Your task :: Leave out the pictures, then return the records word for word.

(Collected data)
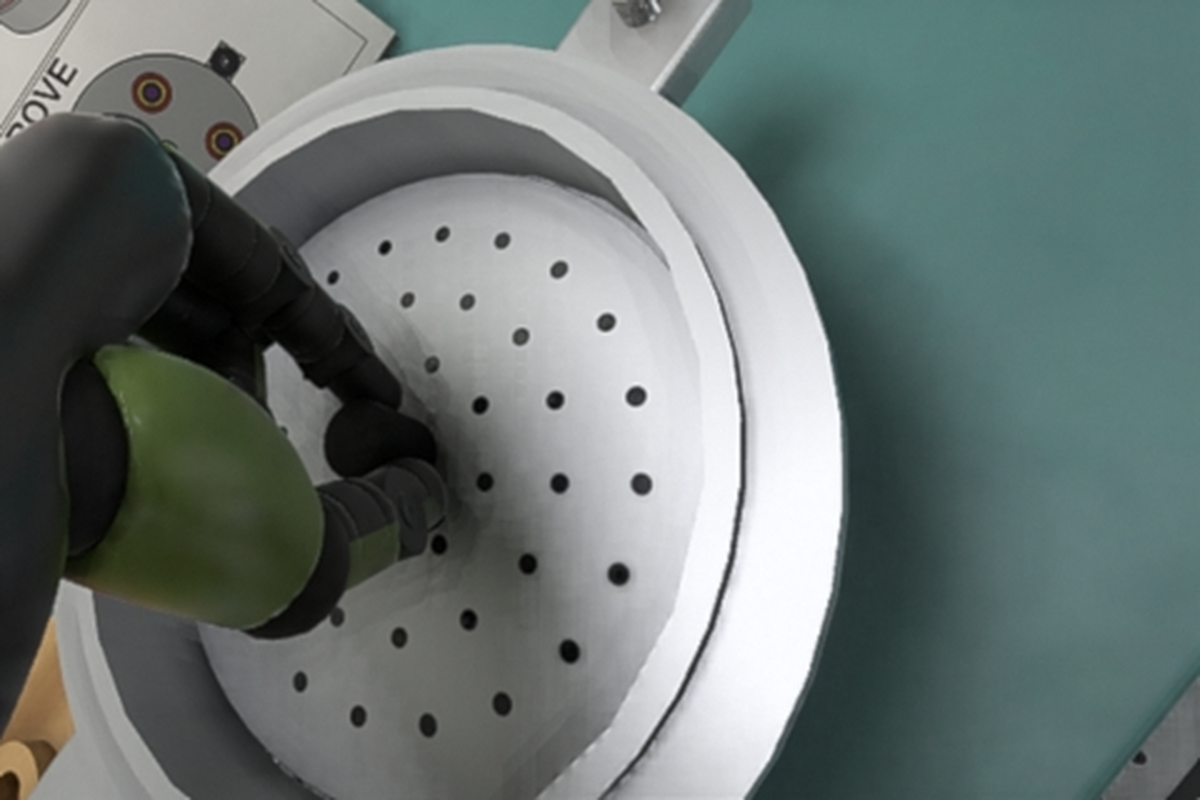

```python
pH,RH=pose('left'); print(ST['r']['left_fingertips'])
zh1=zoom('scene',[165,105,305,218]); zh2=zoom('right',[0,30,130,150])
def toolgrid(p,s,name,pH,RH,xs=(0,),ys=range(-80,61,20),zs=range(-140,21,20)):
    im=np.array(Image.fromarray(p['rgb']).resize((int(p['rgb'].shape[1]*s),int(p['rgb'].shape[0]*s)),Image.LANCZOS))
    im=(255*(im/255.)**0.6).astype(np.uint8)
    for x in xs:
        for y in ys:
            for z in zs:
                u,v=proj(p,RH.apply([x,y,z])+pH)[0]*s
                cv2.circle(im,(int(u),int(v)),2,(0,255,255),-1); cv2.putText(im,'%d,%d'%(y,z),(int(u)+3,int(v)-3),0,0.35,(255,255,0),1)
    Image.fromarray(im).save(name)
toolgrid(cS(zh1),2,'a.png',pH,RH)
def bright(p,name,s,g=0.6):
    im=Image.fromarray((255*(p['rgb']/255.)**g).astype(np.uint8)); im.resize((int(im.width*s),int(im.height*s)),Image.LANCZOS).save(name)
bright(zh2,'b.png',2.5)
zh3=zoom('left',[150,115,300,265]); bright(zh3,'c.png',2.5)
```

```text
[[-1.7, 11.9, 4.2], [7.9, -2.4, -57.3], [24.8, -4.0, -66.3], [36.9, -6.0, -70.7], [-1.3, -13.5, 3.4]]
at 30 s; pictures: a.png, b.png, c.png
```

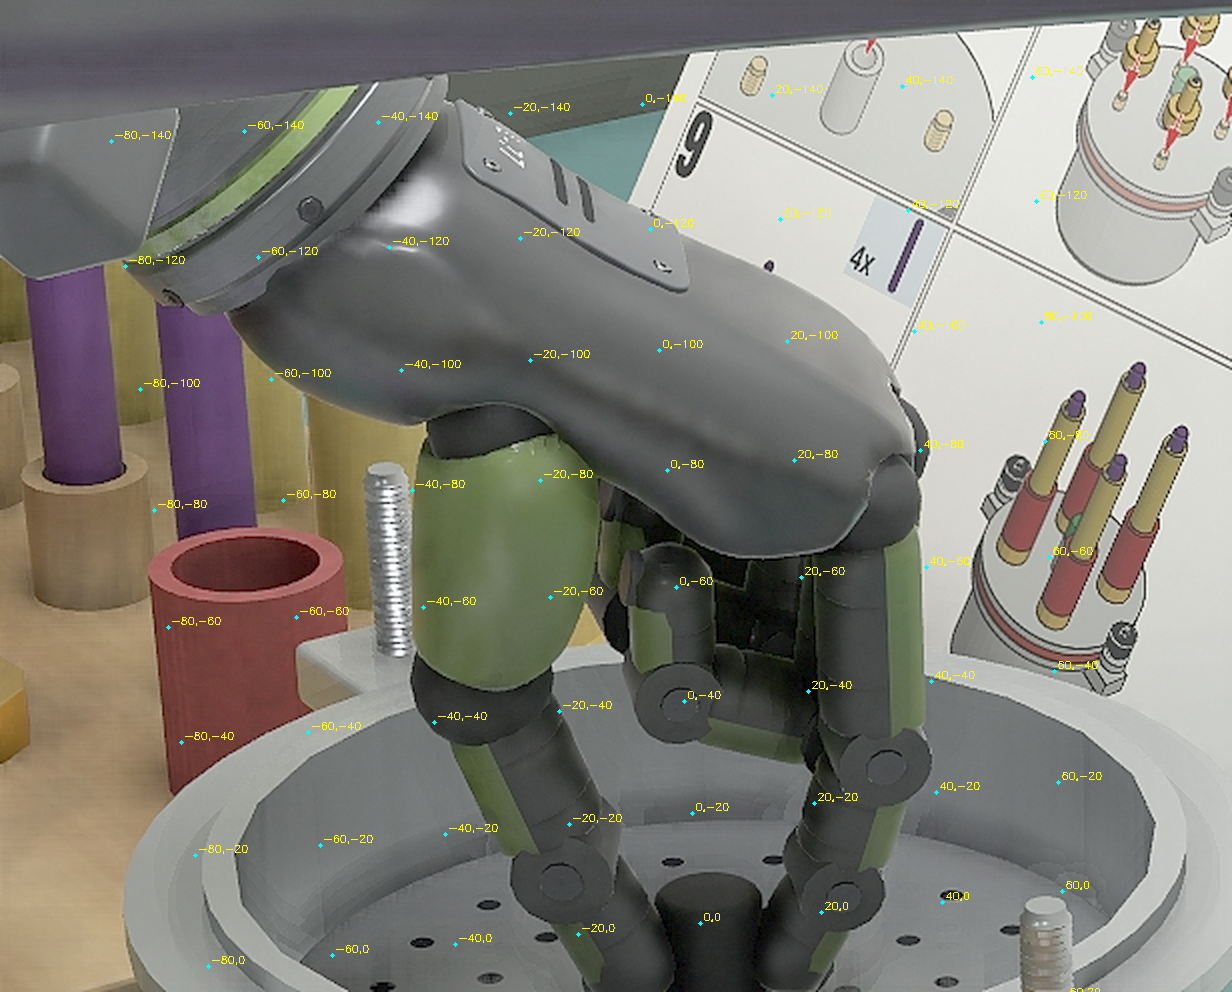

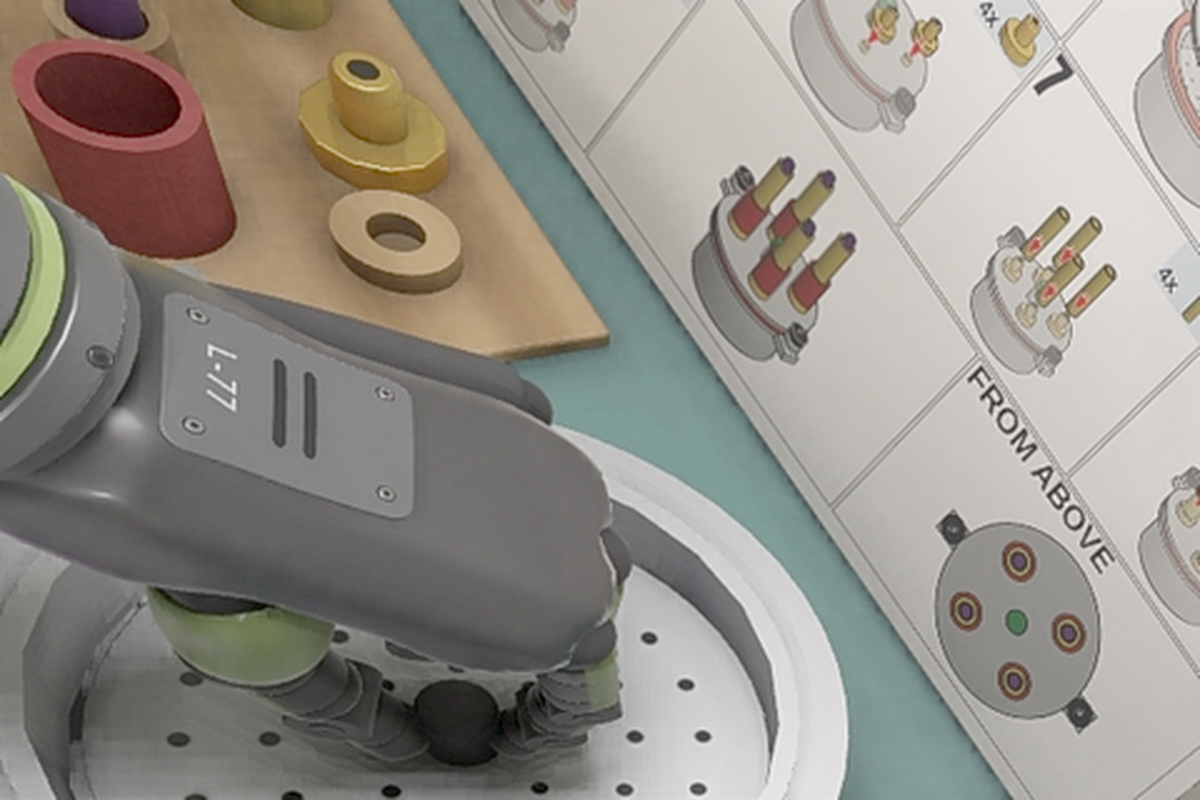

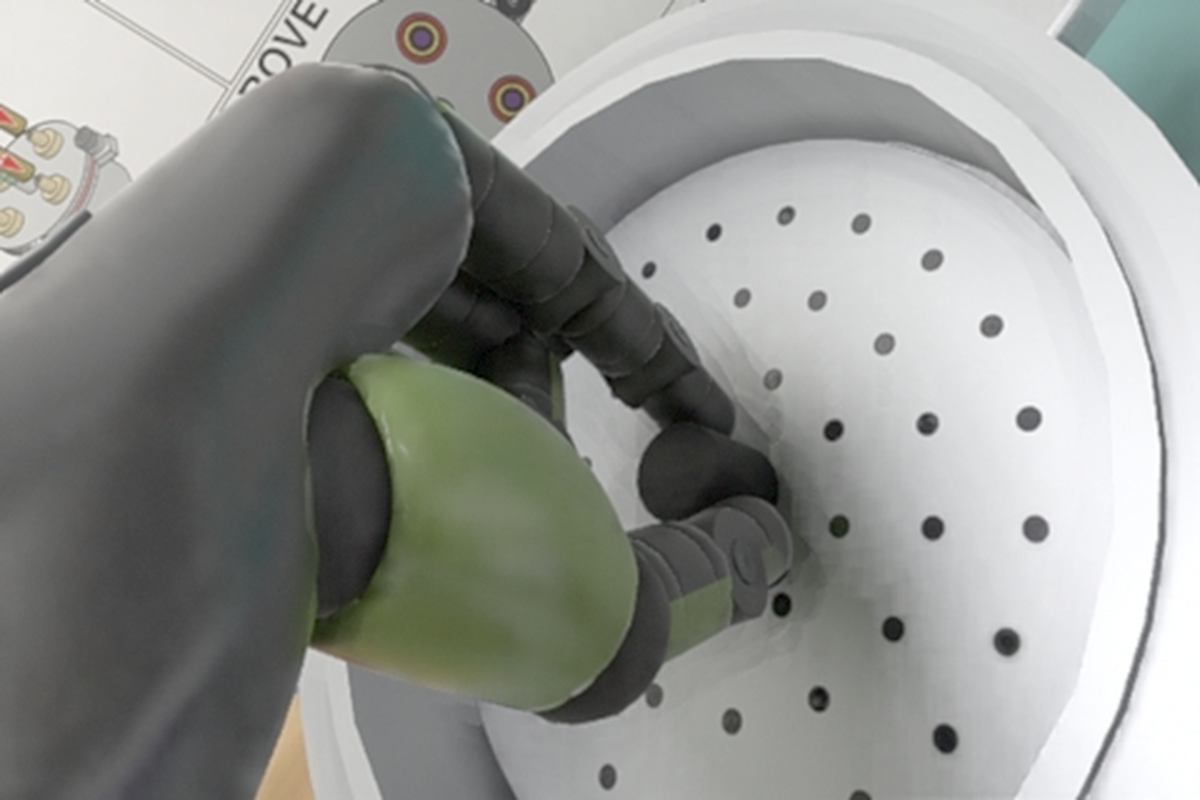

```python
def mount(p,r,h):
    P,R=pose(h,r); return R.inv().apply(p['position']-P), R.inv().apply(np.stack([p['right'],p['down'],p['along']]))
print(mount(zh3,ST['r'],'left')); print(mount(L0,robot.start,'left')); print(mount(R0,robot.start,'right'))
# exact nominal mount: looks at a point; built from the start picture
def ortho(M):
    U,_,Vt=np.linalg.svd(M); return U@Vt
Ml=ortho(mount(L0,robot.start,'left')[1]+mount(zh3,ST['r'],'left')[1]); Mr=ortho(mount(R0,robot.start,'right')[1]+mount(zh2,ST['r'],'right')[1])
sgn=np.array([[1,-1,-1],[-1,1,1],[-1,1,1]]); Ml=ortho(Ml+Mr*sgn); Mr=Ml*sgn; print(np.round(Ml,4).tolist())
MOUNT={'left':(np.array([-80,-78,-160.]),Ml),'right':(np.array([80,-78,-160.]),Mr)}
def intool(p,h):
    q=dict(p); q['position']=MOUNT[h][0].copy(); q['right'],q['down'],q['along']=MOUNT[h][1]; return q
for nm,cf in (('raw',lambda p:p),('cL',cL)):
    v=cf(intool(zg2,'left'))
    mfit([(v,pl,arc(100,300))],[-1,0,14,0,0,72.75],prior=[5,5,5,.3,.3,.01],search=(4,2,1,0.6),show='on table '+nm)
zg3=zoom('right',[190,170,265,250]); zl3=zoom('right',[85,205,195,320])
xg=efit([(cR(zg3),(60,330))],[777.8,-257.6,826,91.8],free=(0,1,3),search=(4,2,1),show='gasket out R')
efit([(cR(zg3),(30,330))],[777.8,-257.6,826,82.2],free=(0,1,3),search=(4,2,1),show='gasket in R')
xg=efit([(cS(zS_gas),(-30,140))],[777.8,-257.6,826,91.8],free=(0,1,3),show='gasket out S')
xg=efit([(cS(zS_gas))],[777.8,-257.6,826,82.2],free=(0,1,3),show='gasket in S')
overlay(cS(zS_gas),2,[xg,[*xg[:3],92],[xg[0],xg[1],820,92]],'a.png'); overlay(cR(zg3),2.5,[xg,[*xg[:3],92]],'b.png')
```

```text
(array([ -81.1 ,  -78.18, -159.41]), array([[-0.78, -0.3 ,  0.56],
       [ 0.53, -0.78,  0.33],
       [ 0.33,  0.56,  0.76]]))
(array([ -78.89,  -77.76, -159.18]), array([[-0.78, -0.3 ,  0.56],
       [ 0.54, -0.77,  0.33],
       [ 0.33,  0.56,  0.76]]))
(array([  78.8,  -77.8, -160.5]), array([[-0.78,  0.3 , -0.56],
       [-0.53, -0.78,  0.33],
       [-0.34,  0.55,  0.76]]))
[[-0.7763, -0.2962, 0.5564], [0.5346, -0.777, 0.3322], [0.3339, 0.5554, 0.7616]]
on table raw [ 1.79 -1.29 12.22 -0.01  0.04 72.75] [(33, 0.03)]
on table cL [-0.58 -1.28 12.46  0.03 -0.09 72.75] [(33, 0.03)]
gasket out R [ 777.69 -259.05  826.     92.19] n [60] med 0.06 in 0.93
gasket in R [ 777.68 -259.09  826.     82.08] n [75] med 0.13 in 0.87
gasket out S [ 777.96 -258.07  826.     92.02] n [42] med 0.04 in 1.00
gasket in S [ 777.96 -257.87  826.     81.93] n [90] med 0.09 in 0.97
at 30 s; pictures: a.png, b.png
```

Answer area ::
```python
pH,RH=pose('left'); print(ST['r']['left_fingertips'])
zh1=zoom('scene',[165,105,305,218]); zh2=zoom('right',[0,30,130,150])
def toolgrid(p,s,name,pH,RH,xs=(0,),ys=range(-80,61,20),zs=range(-140,21,20)):
    im=np.array(Image.fromarray(p['rgb']).resize((int(p['rgb'].shape[1]*s),int(p['rgb'].shape[0]*s)),Image.LANCZOS))
    im=(255*(im/255.)**0.6).astype(np.uint8)
    for x in xs:
        for y in ys:
            for z in zs:
                u,v=proj(p,RH.apply([x,y,z])+pH)[0]*s
                cv2.circle(im,(int(u),int(v)),2,(0,255,255),-1); cv2.putText(im,'%d,%d'%(y,z),(int(u)+3,int(v)-3),0,0.35,(255,255,0),1)
    Image.fromarray(im).save(name)
toolgrid(cS(zh1),2,'a.png',pH,RH)
def bright(p,name,s,g=0.6):
    im=Image.fromarray((255*(p['rgb']/255.)**g).astype(np.uint8)); im.resize((int(im.width*s),int(im.height*s)),Image.LANCZOS).save(name)
bright(zh2,'b.png',2.5)
zh3=zoom('left',[150,115,300,265]); bright(zh3,'c.png',2.5)
```

```text
[[-1.7, 11.9, 4.2], [7.9, -2.4, -57.3], [24.8, -4.0, -66.3], [36.9, -6.0, -70.7], [-1.3, -13.5, 3.4]]
at 30 s; pictures: a.png, b.png, c.png
```




```python
def mount(p,r,h):
    P,R=pose(h,r); return R.inv().apply(p['position']-P), R.inv().apply(np.stack([p['right'],p['down'],p['along']]))
print(mount(zh3,ST['r'],'left')); print(mount(L0,robot.start,'left')); print(mount(R0,robot.start,'right'))
# exact nominal mount: looks at a point; built from the start picture
def ortho(M):
    U,_,Vt=np.linalg.svd(M); return U@Vt
Ml=ortho(mount(L0,robot.start,'left')[1]+mount(zh3,ST['r'],'left')[1]); Mr=ortho(mount(R0,robot.start,'right')[1]+mount(zh2,ST['r'],'right')[1])
sgn=np.array([[1,-1,-1],[-1,1,1],[-1,1,1]]); Ml=ortho(Ml+Mr*sgn); Mr=Ml*sgn; print(np.round(Ml,4).tolist())
MOUNT={'left':(np.array([-80,-78,-160.]),Ml),'right':(np.array([80,-78,-160.]),Mr)}
def intool(p,h):
    q=dict(p); q['position']=MOUNT[h][0].copy(); q['right'],q['down'],q['along']=MOUNT[h][1]; return q
for nm,cf in (('raw',lambda p:p),('cL',cL)):
    v=cf(intool(zg2,'left'))
    mfit([(v,pl,arc(100,300))],[-1,0,14,0,0,72.75],prior=[5,5,5,.3,.3,.01],search=(4,2,1,0.6),show='on table '+nm)
zg3=zoom('right',[190,170,265,250]); zl3=zoom('right',[85,205,195,320])
xg=efit([(cR(zg3),(60,330))],[777.8,-257.6,826,91.8],free=(0,1,3),search=(4,2,1),show='gasket out R')
efit([(cR(zg3),(30,330))],[777.8,-257.6,826,82.2],free=(0,1,3),search=(4,2,1),show='gasket in R')
xg=efit([(cS(zS_gas),(-30,140))],[777.8,-257.6,826,91.8],free=(0,1,3),show='gasket out S')
xg=efit([(cS(zS_gas))],[777.8,-257.6,826,82.2],free=(0,1,3),show='gasket in S')
overlay(cS(zS_gas),2,[xg,[*xg[:3],92],[xg[0],xg[1],820,92]],'a.png'); overlay(cR(zg3),2.5,[xg,[*xg[:3],92]],'b.png')
```

```text
(array([ -81.1 ,  -78.18, -159.41]), array([[-0.78, -0.3 ,  0.56],
       [ 0.53, -0.78,  0.33],
       [ 0.33,  0.56,  0.76]]))
(array([ -78.89,  -77.76, -159.18]), array([[-0.78, -0.3 ,  0.56],
       [ 0.54, -0.77,  0.33],
       [ 0.33,  0.56,  0.76]]))
(array([  78.8,  -77.8, -160.5]), array([[-0.78,  0.3 , -0.56],
       [-0.53, -0.78,  0.33],
       [-0.34,  0.55,  0.76]]))
[[-0.7763, -0.2962, 0.5564], [0.5346, -0.777, 0.3322], [0.3339, 0.5554, 0.7616]]
on table raw [ 1.79 -1.29 12.22 -0.01  0.04 72.75] [(33, 0.03)]
on table cL [-0.58 -1.28 12.46  0.03 -0.09 72.75] [(33, 0.03)]
gasket out R [ 777.69 -259.05  826.     92.19] n [60] med 0.06 in 0.93
gasket in R [ 777.68 -259.09  826.     82.08] n [75] med 0.13 in 0.87
gasket out S [ 777.96 -258.07  826.     92.02] n [42] med 0.04 in 1.00
gasket in S [ 777.96 -257.87  826.     81.93] n [90] med 0.09 in 0.97
at 30 s; pictures: a.png, b.png
```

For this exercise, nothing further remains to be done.